Canada’s most valuable crop is in crisis, and farm leaders say Ottawa’s response is falling dangerously short.

The federal government on Friday unveiled support measures intended to cushion the blow of China’s sudden closure of its market to Canadian canola seed, oil, and meal. But industry groups argue the package is out of touch with the scale of the disruption — one that has erased billions in export opportunities overnight.

“We are discouraged with the government’s support package for the industry. The measures announced today do not reflect the seriousness of the challenge facing the value chain,” says Chris Davison, Canola Council of Canada (CCC) President & CEO. “We have communicated the need for appropriate financial and policy supports, and the federal government has missed the mark.”

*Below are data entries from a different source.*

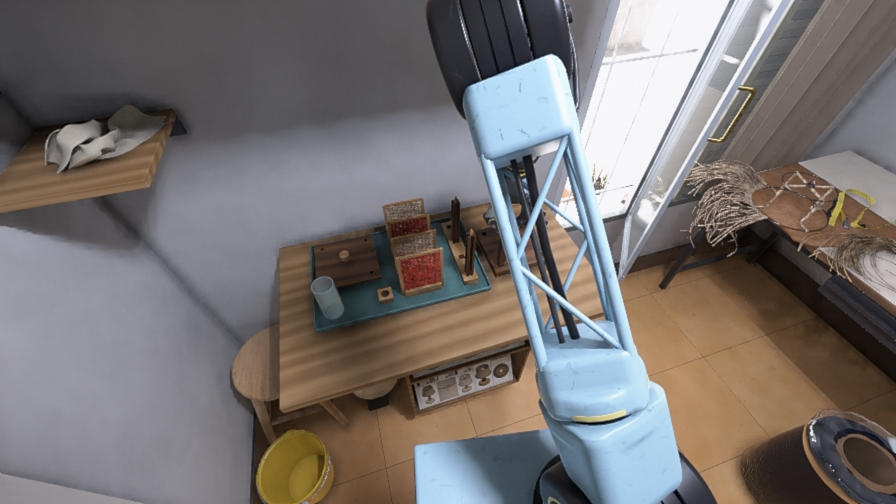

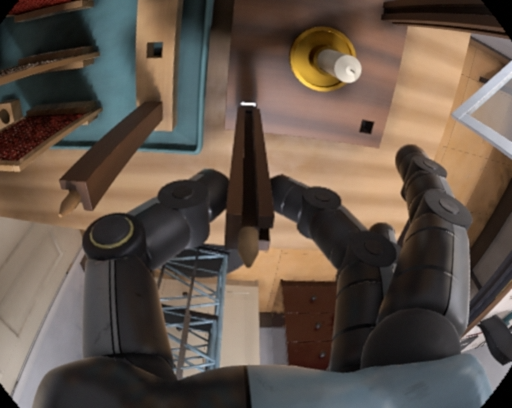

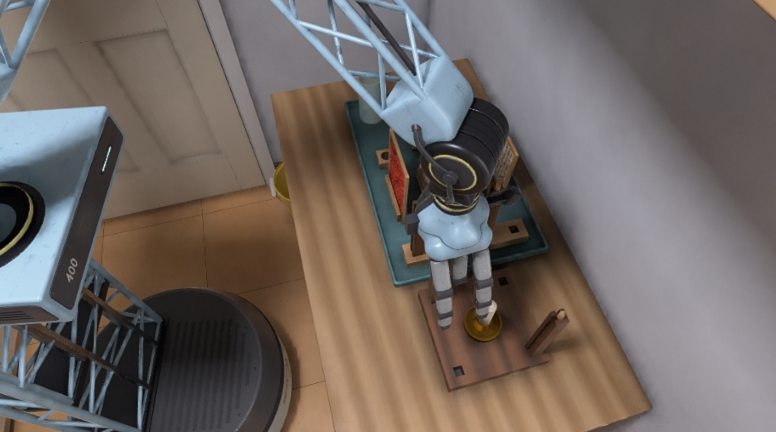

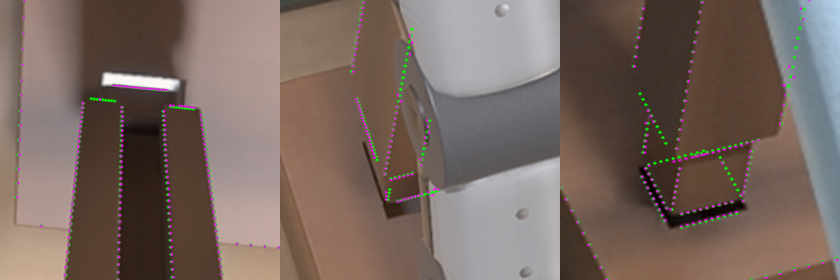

Rick White, president & CEO of the Canadian Canola Growers Association (CCGA), was even more blunt: “Farmers should not be expected to borrow their way out of this situation. The Advanced Payments Program (APP) is not designed to provide the required support canola farmers need under this situation.”

Ripple effects across the supply chain

Industry leaders warn the damage goes far beyond farmers’ fields. Exporters and processors — the backbone of Canada’s $29 billion canola industry — are also under strain.

“The government has also not recognized extensive impacts on the rest of the canola value chain, including exporters and processors who are also facing significant financial impacts as a result of the Chinese market closure. This must be addressed,” says Davison.

Biofuels boost falls short

Ottawa’s relief plan includes support for biofuel production, a move that could, in theory, redirect some of Canada’s stranded canola supply into domestic energy markets. But the industry says the details are underwhelming.

“While the industry is encouraged there will be some support for biofuel production, the announced Biofuel Production Incentive (BPI) does not go far enough and will not drive meaningful additional domestic demand for canola,” the CCC said.

Further complicating matters are amendments to the Clean Fuel Regulations. Instead of creating a level playing field, industry groups argue the rules still leave Canadian canola at a disadvantage compared to cheaper, possibly adulterated foreign used cooking oil (UCO).

“In 2024, foreign UCO-based fuels represented the equivalent of nearly one million tonnes of domestic canola demand,” the groups noted — a staggering figure that illustrates what’s at stake.

What the industry wants

The message from both CCC and CCGA is clear: stopgap measures won’t cut it.

“We are calling on the federal government to urgently work with us to provide meaningful and impactful support for the industry as we continue to navigate this trade crisis,” say Davison and White. “The federal government must pursue all avenues to resolve the current trade dispute with China and re-open that market for the Canadian canola industry.”